Regarding the effective population size changes of PEDVs, our Bayesian skyline plot analyses (BSP) indicated that the PEDV had maintained constant effective population size only excluding a short period, around 2012. This drastic change is visualized as a valley shape in our plot showing the effective number of infection occurrence. This feature was consistent with the history of PEDV prevalence as follows. Since the first report of PEDV in England in 1971, the virus prevailed until the 1980s in Europe. From the 1990s to early 2010s, the major outbreaks were also reported in East Asia. Moreover, most of them occurred in China between 2010 and 2012 (Gao et al. 2013; Sun et al. 2012). In 2012, the global outbreaks of PEDV actually seemed to settle down. However, unfortunately, there were recurrences of a new strain in April 2013 in the USA, and the virus spread to worldwide by 2015. The additional factor of the sharp decline of PEDV population size might be the decrease in host population resulting from the outbreaks of other porcine diseases such as foot-and-mouth disease; there was a culling of > 3 million pigs in South Korea during the 2010–2011 foot-and-mouth disease outbreaks. The effective population size change was helpful to understand PEDV evolution by complementing continuous information to the discontinuous information such as tMRCA and substitution rate on each node of phylogenetic tree.

PEDV is still one of the most acute pathogens in the global swine industry.
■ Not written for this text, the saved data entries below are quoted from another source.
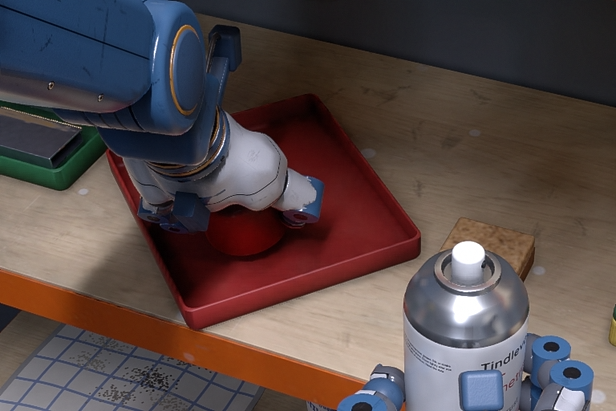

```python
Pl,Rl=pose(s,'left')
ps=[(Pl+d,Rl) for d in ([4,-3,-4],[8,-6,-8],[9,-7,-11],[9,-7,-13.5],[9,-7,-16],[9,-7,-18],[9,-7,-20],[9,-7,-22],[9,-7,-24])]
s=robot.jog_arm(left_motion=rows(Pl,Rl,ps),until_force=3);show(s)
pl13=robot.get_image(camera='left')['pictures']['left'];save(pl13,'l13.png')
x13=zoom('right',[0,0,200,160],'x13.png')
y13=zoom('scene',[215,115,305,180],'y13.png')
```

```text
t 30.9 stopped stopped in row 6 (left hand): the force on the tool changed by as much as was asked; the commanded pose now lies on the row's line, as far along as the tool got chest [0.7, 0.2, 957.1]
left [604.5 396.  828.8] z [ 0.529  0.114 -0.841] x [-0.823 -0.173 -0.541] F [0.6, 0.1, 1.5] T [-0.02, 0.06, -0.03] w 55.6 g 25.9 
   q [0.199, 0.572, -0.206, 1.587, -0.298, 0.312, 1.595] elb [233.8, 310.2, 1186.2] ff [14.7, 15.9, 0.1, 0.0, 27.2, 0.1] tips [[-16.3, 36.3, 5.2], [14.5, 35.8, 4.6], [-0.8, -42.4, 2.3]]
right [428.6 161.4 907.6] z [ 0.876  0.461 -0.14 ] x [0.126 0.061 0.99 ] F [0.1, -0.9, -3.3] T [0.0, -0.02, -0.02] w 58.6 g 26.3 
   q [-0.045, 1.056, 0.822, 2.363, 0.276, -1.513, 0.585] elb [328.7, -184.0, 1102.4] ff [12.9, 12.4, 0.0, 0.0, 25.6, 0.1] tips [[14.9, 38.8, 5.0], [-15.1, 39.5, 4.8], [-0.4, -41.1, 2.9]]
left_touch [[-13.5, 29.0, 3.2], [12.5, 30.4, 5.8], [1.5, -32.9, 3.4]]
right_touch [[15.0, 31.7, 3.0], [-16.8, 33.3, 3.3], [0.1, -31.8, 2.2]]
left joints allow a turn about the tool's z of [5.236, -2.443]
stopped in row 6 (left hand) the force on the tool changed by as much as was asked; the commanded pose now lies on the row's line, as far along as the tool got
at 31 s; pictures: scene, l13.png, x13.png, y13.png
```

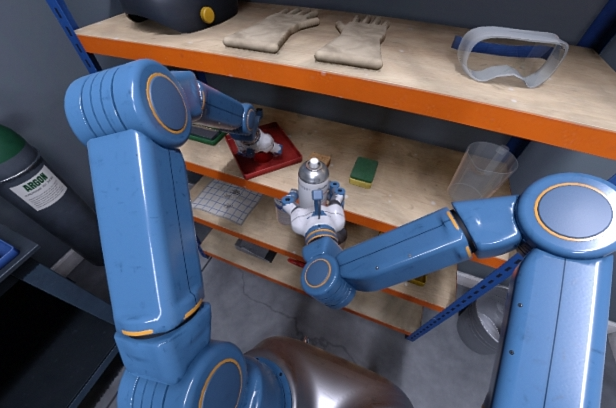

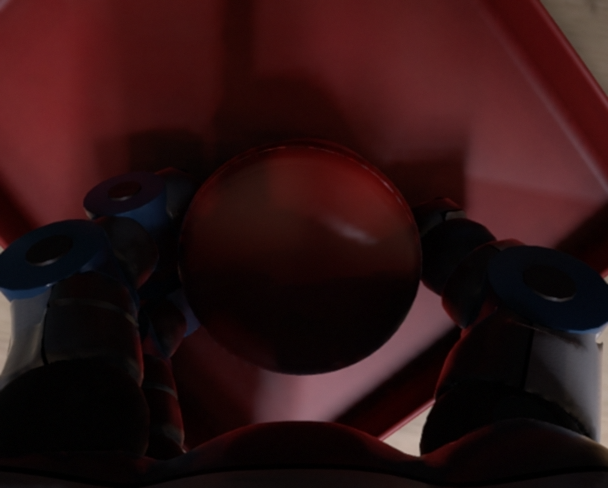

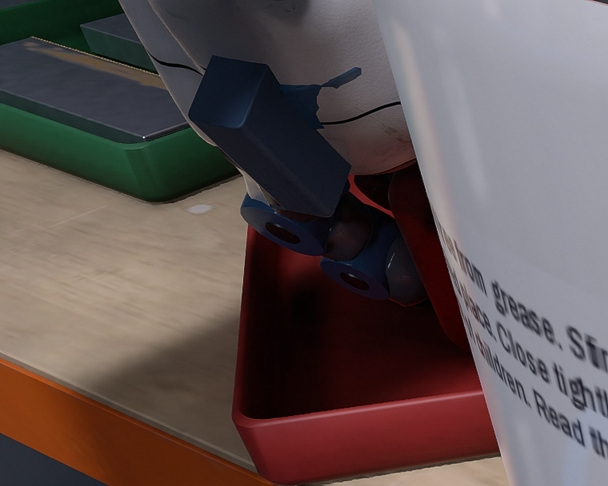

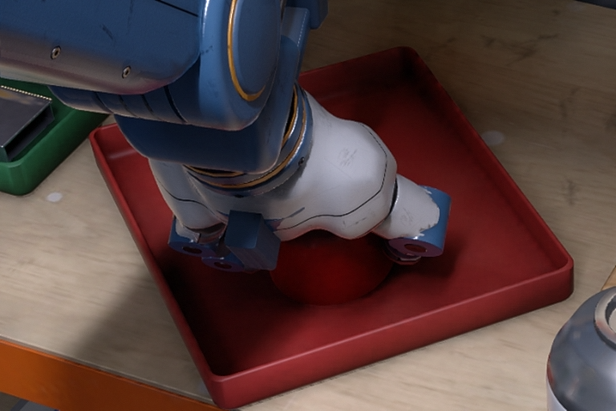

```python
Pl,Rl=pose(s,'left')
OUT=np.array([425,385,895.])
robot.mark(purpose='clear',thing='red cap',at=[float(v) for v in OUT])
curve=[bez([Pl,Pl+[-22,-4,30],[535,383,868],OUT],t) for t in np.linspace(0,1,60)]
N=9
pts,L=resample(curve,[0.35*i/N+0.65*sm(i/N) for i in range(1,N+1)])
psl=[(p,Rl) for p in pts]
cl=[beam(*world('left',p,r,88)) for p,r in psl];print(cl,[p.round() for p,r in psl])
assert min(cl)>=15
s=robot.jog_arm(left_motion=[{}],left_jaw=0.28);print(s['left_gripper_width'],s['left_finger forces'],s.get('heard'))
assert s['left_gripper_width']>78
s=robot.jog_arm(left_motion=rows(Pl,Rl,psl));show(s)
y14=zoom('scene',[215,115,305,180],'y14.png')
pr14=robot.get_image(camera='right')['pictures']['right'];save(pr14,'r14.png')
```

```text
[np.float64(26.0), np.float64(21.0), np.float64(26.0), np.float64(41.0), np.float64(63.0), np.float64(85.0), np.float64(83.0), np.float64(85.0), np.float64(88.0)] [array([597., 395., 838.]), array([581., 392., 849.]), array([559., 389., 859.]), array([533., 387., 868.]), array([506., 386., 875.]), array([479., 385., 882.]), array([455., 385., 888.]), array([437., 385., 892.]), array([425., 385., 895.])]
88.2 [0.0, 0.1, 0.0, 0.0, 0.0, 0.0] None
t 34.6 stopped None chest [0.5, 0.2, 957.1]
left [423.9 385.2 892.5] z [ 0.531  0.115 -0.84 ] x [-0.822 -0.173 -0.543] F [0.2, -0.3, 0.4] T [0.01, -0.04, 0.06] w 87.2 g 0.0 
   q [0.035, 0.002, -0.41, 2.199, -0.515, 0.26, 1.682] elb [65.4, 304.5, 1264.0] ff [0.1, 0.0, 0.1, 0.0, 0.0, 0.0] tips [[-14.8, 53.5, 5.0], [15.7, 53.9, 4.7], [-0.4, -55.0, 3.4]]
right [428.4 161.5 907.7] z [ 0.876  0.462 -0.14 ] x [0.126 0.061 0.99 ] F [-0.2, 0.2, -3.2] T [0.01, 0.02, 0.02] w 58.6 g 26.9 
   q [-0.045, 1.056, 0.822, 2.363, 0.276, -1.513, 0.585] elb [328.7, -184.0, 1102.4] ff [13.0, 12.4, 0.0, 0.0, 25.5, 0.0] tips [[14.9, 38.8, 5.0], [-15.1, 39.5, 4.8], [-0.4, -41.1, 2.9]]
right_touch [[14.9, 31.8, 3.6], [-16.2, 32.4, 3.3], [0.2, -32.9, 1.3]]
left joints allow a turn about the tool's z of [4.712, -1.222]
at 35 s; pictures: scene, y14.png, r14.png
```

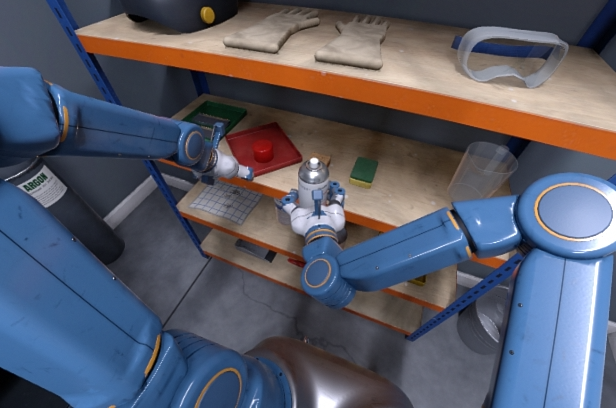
Accordingly, global policies are necessary to prevent and control this acute disease. The extensive information on evolutionary dynamics we provide from this study might be very useful for the prevention and control of this virus as well as for improving our understanding of its epidemiology and evolution. Our study is the first genome-wide phylogenomic study on the temporal and spatial dynamics of PEDV.